A young Phoebe and Hugo with their dad

“Scotty’s has inspired me to do what I want to do,” said Phoebe. “Having gone through all that I went through as a child, I know I want to follow a pathway that means I can help other children, which is why I want to look at a career in child psychology. Having Scotty’s support over the years has hugely influenced my decision on what to study as I’ve seen personally over the years how important it is.” 

As part of the Springboard programme, Phoebe will also receive support with her university tuition fees and reassurance that the charity is still there when she needs them. She said: “The Springboard programme is massively useful, the allowance for university is really helpful and it’s also comforting to know that the support is still there. Although I’m older, there are still times when I feel emotional about what happened to dad, that won’t ever go away. Knowing that there is always someone there to talk to when I need them is greatly reassuring.”

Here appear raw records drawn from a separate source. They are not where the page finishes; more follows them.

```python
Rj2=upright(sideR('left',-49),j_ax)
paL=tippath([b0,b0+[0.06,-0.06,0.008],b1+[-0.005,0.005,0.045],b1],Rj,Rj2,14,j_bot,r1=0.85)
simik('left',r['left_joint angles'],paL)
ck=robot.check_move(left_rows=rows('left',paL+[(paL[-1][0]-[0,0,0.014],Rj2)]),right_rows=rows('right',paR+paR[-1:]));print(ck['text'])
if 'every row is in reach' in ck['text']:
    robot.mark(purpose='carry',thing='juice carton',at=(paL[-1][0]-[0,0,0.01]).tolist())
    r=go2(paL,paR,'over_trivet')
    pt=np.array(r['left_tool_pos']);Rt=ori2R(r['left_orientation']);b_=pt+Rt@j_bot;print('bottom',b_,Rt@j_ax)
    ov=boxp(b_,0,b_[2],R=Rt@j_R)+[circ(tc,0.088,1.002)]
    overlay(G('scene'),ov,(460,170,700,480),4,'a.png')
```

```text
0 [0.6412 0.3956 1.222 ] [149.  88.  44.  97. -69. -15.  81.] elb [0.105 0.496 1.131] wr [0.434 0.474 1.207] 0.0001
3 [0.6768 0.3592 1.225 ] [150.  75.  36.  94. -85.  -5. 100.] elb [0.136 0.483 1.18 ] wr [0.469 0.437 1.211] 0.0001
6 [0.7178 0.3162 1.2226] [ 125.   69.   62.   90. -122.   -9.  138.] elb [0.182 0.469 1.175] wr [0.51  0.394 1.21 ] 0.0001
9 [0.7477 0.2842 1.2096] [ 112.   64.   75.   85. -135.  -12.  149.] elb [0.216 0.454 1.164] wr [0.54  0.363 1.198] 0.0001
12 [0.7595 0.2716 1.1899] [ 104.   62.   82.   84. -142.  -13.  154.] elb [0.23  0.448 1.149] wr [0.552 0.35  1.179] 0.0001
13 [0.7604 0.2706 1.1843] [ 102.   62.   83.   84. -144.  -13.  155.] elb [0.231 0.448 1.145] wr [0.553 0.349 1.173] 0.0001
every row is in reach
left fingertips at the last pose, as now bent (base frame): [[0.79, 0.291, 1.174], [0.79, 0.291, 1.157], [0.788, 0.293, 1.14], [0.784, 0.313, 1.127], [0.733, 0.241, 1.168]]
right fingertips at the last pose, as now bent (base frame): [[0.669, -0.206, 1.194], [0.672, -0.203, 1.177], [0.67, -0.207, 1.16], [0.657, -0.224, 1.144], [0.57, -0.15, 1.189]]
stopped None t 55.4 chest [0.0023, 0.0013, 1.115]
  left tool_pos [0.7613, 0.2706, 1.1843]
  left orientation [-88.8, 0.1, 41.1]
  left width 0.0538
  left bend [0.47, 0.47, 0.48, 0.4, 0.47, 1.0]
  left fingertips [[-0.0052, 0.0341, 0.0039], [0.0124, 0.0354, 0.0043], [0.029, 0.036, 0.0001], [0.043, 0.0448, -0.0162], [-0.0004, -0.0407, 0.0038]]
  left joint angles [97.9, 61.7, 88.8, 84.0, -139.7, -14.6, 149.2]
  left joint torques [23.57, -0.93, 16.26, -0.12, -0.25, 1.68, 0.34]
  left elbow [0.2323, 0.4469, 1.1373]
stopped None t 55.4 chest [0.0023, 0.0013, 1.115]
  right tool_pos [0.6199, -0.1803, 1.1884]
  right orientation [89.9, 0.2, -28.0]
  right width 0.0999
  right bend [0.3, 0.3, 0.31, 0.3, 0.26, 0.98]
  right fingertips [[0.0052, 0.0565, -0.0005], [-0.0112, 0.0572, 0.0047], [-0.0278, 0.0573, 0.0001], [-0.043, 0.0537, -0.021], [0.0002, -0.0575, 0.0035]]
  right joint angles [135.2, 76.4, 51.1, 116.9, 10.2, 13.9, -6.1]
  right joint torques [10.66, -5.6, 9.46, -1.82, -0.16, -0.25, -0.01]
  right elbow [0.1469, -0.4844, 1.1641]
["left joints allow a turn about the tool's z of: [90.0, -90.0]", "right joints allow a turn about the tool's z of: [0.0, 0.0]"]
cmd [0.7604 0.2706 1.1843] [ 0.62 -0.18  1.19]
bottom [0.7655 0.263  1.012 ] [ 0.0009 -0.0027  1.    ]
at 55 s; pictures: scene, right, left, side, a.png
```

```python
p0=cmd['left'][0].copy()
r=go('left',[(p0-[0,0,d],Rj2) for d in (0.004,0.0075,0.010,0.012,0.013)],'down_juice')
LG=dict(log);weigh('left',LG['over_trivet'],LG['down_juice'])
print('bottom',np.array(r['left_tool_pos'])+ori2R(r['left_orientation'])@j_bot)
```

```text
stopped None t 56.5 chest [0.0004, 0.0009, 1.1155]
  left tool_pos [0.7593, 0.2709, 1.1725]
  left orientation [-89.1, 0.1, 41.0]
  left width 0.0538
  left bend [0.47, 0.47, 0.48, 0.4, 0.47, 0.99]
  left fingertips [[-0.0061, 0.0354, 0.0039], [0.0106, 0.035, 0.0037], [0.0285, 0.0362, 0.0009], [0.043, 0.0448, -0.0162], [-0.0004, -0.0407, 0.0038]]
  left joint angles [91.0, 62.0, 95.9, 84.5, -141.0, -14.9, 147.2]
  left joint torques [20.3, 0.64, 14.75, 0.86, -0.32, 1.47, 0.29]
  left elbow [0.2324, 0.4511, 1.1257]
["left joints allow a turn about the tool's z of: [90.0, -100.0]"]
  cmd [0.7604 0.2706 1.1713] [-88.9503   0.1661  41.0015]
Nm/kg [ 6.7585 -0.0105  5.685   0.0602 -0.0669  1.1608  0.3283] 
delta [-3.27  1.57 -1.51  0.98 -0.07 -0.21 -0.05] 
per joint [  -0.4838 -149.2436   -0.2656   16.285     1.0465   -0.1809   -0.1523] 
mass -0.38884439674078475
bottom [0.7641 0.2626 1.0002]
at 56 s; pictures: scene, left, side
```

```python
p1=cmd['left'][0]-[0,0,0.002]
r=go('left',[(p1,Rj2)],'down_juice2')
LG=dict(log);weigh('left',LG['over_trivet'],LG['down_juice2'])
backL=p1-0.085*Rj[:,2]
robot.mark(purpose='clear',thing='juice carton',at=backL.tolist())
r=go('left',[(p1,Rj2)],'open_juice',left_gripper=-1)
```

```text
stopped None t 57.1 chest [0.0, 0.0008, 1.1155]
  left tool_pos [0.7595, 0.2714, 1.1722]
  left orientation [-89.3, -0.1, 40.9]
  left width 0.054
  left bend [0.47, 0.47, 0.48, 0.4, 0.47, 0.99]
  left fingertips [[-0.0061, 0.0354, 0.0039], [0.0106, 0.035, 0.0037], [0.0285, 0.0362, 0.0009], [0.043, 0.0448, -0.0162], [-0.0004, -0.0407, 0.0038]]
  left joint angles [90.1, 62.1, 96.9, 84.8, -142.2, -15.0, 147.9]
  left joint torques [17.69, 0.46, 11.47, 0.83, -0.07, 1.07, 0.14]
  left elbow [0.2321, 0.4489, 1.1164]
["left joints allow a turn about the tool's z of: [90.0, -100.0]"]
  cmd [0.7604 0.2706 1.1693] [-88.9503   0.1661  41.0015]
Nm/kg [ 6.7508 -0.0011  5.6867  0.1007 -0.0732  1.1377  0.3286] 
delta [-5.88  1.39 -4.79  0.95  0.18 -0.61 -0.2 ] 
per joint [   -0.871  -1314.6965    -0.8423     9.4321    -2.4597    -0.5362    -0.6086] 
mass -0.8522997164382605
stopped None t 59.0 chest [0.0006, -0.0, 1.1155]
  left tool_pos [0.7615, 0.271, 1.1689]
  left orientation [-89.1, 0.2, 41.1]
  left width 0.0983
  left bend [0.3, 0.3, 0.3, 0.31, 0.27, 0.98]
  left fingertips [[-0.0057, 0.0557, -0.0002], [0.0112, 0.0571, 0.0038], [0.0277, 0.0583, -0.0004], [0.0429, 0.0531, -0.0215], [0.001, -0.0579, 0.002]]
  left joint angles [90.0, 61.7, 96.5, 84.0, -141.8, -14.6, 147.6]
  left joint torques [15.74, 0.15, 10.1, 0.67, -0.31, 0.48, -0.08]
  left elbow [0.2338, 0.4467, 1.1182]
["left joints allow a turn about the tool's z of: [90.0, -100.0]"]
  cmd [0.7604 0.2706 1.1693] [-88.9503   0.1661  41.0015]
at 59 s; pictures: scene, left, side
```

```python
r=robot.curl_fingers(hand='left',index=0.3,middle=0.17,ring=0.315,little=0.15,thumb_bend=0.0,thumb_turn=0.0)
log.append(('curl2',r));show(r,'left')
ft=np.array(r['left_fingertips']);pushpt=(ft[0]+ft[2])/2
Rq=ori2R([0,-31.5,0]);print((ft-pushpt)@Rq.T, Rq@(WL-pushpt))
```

Phoebe with her family at Scotty's Blackpool lodge.

Scotty's is currently helping hundreds of bereaved Forces children and young people around the UK. Services offered include guidance to parents and carers, access to professional child bereavement support, personal education and development (including grants), and fun activities such as holiday respite breaks and group events. These are all designed to remind children and young people supported by Scotty’s that they are not alone.